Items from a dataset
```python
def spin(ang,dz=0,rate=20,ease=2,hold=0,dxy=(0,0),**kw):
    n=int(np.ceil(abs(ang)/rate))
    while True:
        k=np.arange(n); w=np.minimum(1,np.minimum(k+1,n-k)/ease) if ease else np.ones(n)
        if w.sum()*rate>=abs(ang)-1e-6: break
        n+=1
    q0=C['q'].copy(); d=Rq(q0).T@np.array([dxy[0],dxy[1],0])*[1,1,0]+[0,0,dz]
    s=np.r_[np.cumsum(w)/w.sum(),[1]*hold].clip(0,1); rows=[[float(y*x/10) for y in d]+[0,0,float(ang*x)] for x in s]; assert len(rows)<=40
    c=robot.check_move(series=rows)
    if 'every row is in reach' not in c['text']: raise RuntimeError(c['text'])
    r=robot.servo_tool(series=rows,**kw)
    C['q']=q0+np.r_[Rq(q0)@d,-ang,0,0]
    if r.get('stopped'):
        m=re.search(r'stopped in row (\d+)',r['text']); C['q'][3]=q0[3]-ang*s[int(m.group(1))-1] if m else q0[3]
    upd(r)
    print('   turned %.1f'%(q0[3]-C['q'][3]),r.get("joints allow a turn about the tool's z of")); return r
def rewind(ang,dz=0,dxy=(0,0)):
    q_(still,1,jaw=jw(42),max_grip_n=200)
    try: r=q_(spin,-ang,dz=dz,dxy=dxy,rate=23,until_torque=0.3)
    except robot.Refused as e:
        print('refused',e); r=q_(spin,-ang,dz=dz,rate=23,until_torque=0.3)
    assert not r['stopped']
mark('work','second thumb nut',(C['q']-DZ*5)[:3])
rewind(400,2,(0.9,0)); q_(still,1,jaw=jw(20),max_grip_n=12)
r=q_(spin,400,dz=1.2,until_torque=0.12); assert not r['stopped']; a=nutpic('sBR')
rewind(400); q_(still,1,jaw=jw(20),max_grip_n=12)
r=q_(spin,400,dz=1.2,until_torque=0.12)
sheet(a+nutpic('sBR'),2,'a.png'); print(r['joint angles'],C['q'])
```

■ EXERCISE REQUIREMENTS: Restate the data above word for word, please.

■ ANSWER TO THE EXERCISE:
```python
def spin(ang,dz=0,rate=20,ease=2,hold=0,dxy=(0,0),**kw):
    n=int(np.ceil(abs(ang)/rate))
    while True:
        k=np.arange(n); w=np.minimum(1,np.minimum(k+1,n-k)/ease) if ease else np.ones(n)
        if w.sum()*rate>=abs(ang)-1e-6: break
        n+=1
    q0=C['q'].copy(); d=Rq(q0).T@np.array([dxy[0],dxy[1],0])*[1,1,0]+[0,0,dz]
    s=np.r_[np.cumsum(w)/w.sum(),[1]*hold].clip(0,1); rows=[[float(y*x/10) for y in d]+[0,0,float(ang*x)] for x in s]; assert len(rows)<=40
    c=robot.check_move(series=rows)
    if 'every row is in reach' not in c['text']: raise RuntimeError(c['text'])
    r=robot.servo_tool(series=rows,**kw)
    C['q']=q0+np.r_[Rq(q0)@d,-ang,0,0]
    if r.get('stopped'):
        m=re.search(r'stopped in row (\d+)',r['text']); C['q'][3]=q0[3]-ang*s[int(m.group(1))-1] if m else q0[3]
    upd(r)
    print('   turned %.1f'%(q0[3]-C['q'][3]),r.get("joints allow a turn about the tool's z of")); return r
def rewind(ang,dz=0,dxy=(0,0)):
    q_(still,1,jaw=jw(42),max_grip_n=200)
    try: r=q_(spin,-ang,dz=dz,dxy=dxy,rate=23,until_torque=0.3)
    except robot.Refused as e:
        print('refused',e); r=q_(spin,-ang,dz=dz,rate=23,until_torque=0.3)
    assert not r['stopped']
mark('work','second thumb nut',(C['q']-DZ*5)[:3])
rewind(400,2,(0.9,0)); q_(still,1,jaw=jw(20),max_grip_n=12)
r=q_(spin,400,dz=1.2,until_torque=0.12); assert not r['stopped']; a=nutpic('sBR')
rewind(400); q_(still,1,jaw=jw(20),max_grip_n=12)
r=q_(spin,400,dz=1.2,until_torque=0.12)
sheet(a+nutpic('sBR'),2,'a.png'); print(r['joint angles'],C['q'])
```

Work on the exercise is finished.